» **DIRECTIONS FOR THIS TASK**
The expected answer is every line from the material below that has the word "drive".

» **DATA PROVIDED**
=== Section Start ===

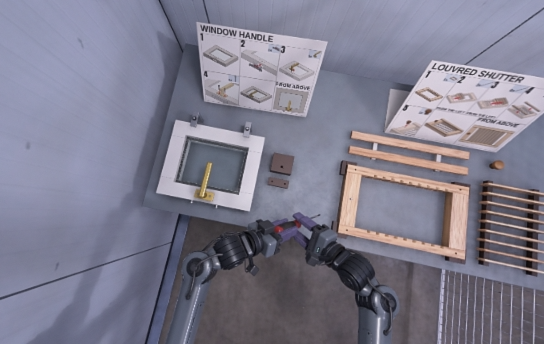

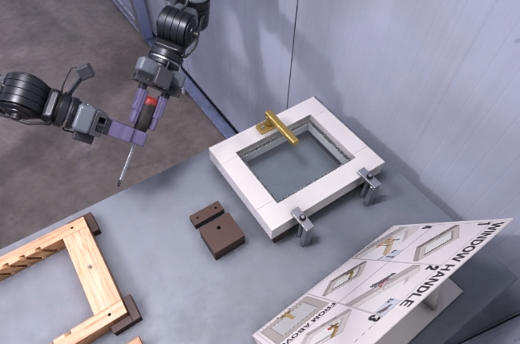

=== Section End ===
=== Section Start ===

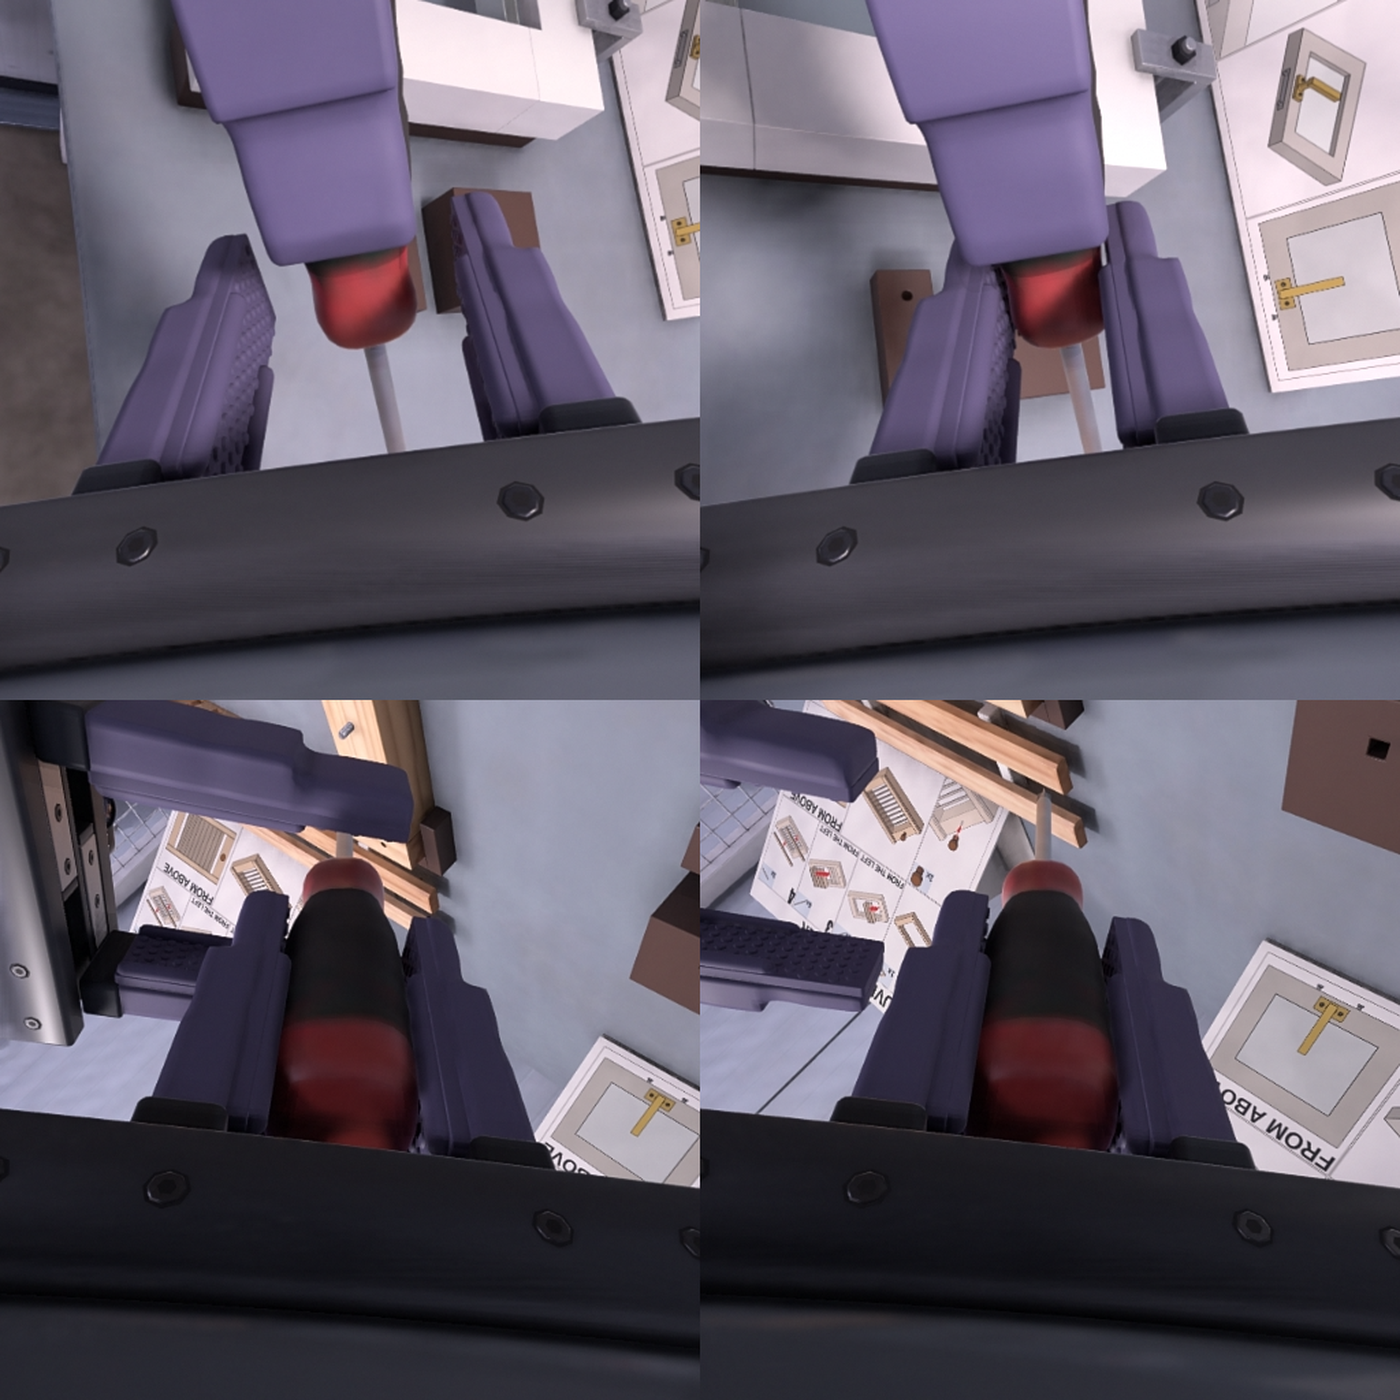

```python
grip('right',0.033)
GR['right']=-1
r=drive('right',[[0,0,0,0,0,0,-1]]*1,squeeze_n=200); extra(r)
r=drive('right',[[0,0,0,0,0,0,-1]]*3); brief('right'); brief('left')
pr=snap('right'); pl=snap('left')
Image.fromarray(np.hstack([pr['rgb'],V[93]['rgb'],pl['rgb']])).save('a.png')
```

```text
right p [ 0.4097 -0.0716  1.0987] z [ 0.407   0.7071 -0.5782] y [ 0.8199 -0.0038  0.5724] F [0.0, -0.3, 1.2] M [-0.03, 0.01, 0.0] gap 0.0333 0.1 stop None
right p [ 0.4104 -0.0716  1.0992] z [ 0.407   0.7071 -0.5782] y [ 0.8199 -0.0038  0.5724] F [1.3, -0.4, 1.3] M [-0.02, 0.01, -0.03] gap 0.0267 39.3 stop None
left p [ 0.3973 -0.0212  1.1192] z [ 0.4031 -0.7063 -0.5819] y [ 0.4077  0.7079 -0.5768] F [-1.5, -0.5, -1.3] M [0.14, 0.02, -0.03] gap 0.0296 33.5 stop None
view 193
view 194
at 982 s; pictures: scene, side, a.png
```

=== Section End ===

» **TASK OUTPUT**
r=drive('right',[[0,0,0,0,0,0,-1]]*1,squeeze_n=200); extra(r)
r=drive('right',[[0,0,0,0,0,0,-1]]*3); brief('right'); brief('left')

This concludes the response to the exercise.